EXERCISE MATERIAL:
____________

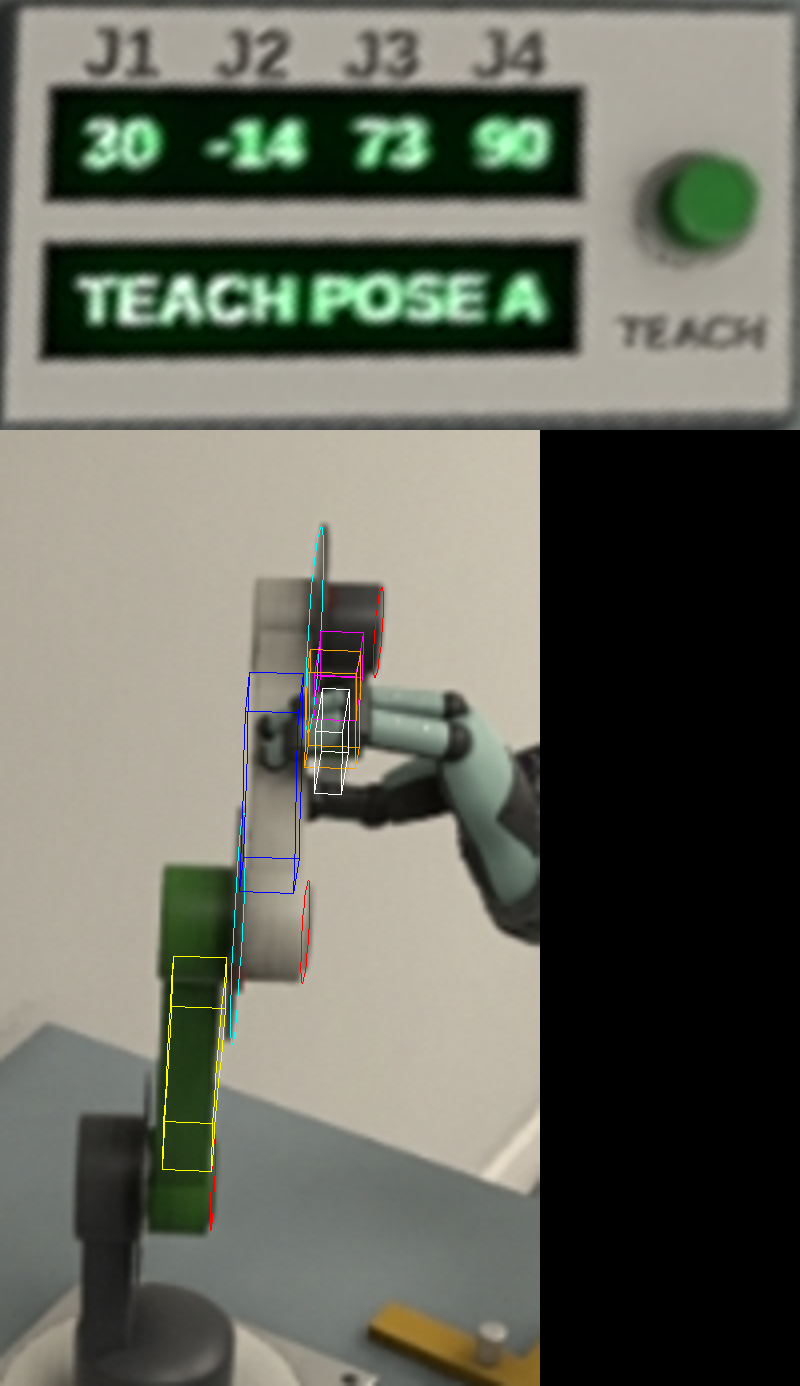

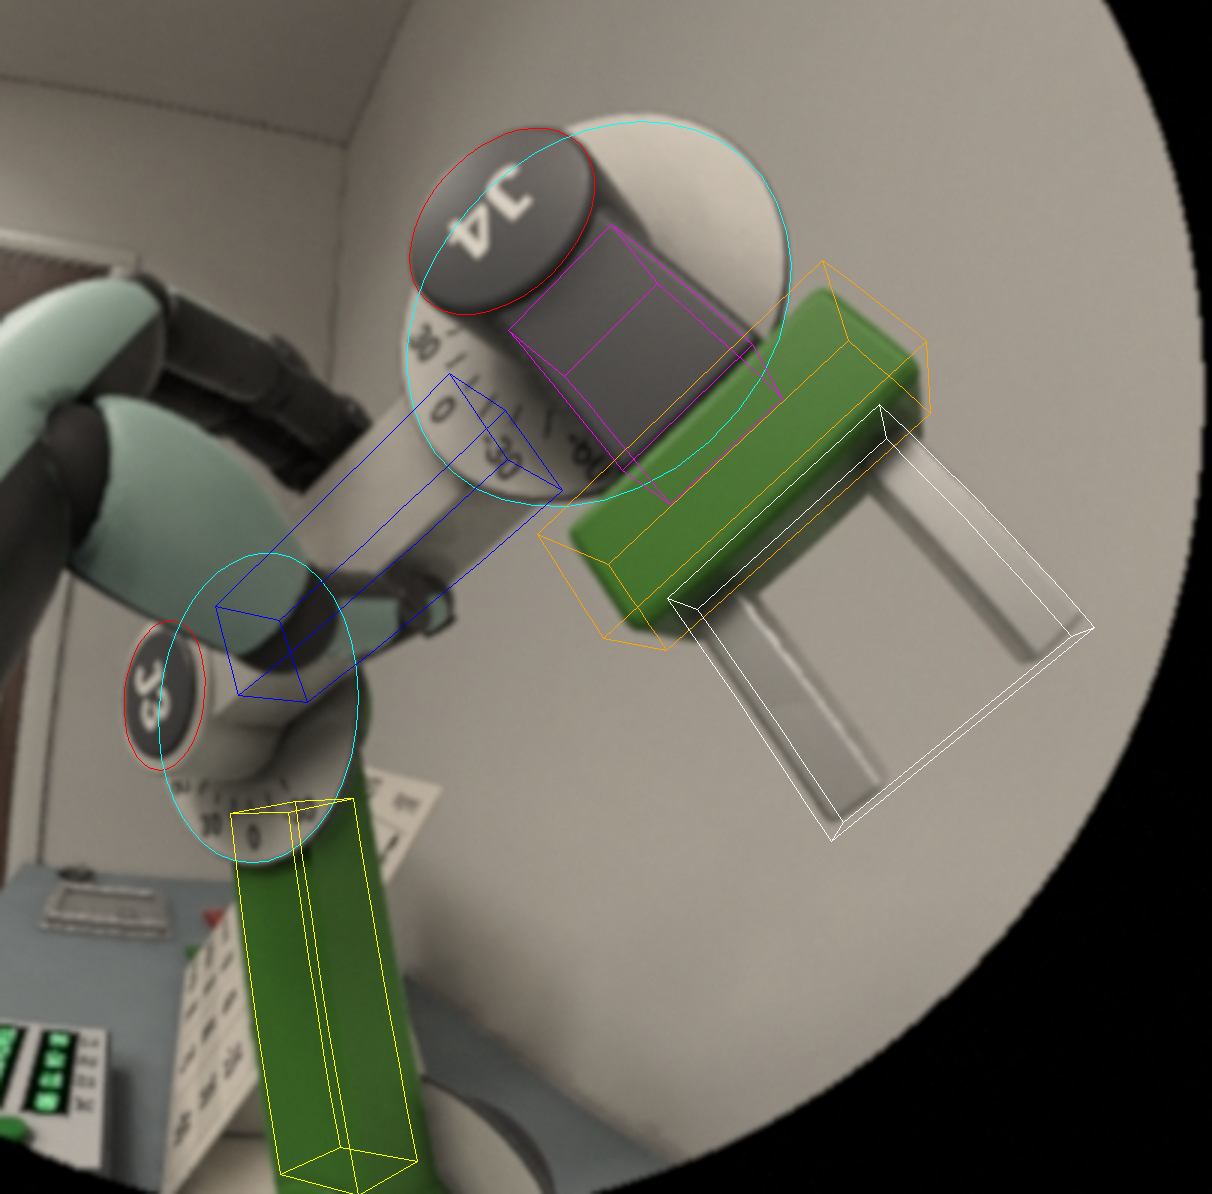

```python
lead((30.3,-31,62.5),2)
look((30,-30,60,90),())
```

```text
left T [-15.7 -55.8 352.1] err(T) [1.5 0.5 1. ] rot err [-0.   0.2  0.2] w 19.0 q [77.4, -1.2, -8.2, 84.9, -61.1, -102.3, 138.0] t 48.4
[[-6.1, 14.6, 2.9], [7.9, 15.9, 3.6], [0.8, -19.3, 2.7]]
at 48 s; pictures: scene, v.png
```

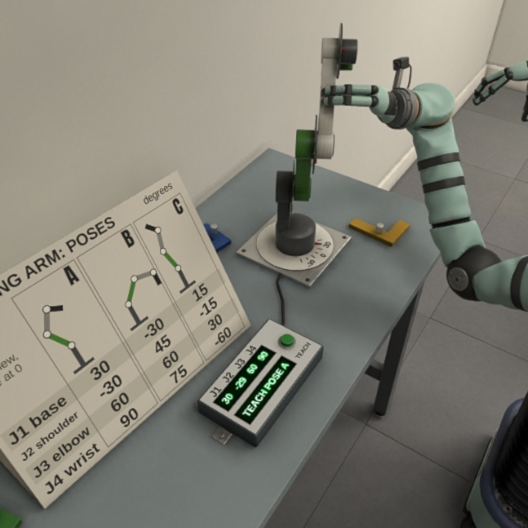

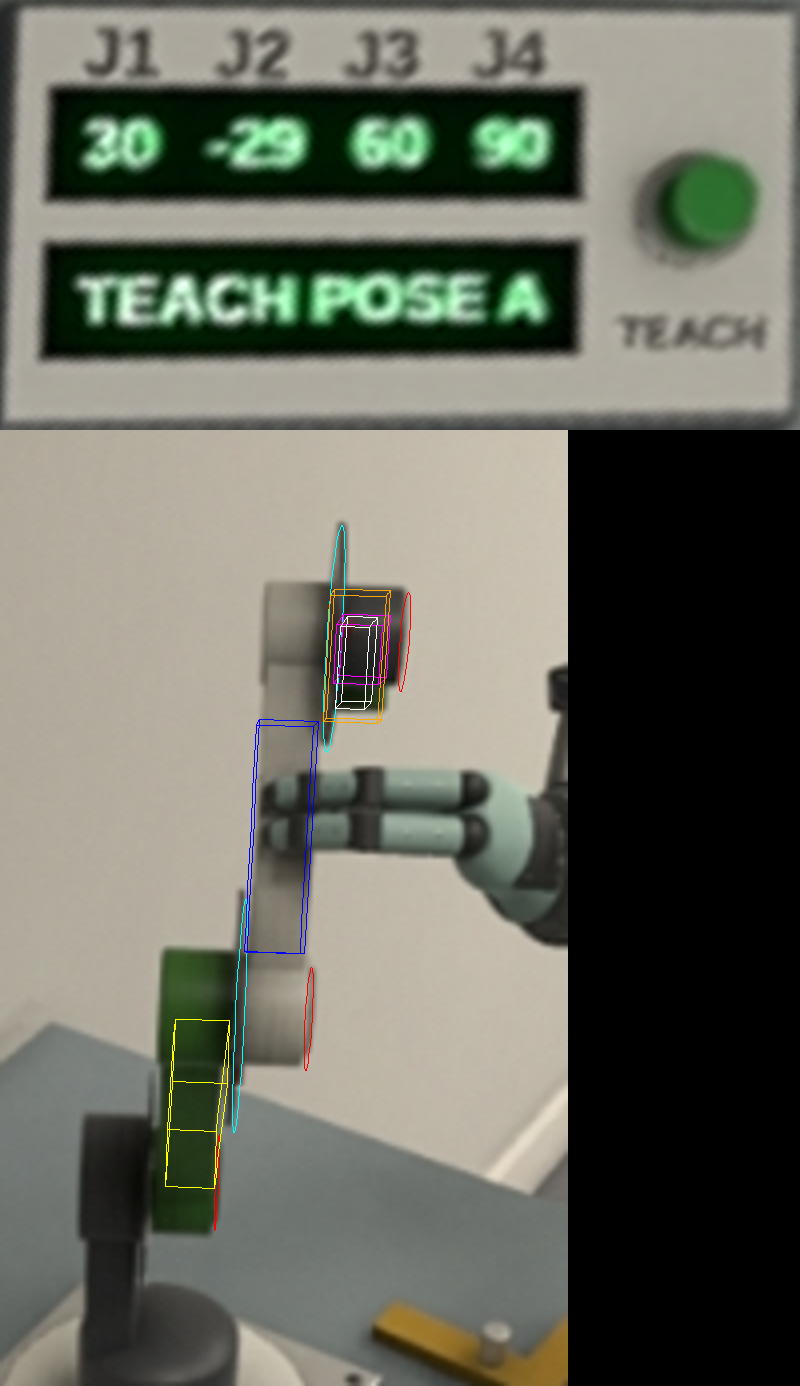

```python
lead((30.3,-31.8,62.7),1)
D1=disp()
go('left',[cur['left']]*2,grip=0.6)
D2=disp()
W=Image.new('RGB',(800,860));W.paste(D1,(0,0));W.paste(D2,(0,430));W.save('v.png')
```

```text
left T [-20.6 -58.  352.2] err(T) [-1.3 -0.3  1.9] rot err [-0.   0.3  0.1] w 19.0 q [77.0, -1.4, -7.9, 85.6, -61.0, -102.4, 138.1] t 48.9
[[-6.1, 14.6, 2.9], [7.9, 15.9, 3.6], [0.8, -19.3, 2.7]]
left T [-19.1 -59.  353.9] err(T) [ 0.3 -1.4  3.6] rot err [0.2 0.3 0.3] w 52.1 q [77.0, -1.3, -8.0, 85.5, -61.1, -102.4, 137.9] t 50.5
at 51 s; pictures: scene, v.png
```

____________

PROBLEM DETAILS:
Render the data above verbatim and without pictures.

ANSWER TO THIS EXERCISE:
```python
lead((30.3,-31,62.5),2)
look((30,-30,60,90),())
```

```text
left T [-15.7 -55.8 352.1] err(T) [1.5 0.5 1. ] rot err [-0.   0.2  0.2] w 19.0 q [77.4, -1.2, -8.2, 84.9, -61.1, -102.3, 138.0] t 48.4
[[-6.1, 14.6, 2.9], [7.9, 15.9, 3.6], [0.8, -19.3, 2.7]]
at 48 s; pictures: scene, v.png
```



```python
lead((30.3,-31.8,62.7),1)
D1=disp()
go('left',[cur['left']]*2,grip=0.6)
D2=disp()
W=Image.new('RGB',(800,860));W.paste(D1,(0,0));W.paste(D2,(0,430));W.save('v.png')
```

```text
left T [-20.6 -58.  352.2] err(T) [-1.3 -0.3  1.9] rot err [-0.   0.3  0.1] w 19.0 q [77.0, -1.4, -7.9, 85.6, -61.0, -102.4, 138.1] t 48.9
[[-6.1, 14.6, 2.9], [7.9, 15.9, 3.6], [0.8, -19.3, 2.7]]
left T [-19.1 -59.  353.9] err(T) [ 0.3 -1.4  3.6] rot err [0.2 0.3 0.3] w 52.1 q [77.0, -1.3, -8.0, 85.5, -61.1, -102.4, 137.9] t 50.5
at 51 s; pictures: scene, v.png
```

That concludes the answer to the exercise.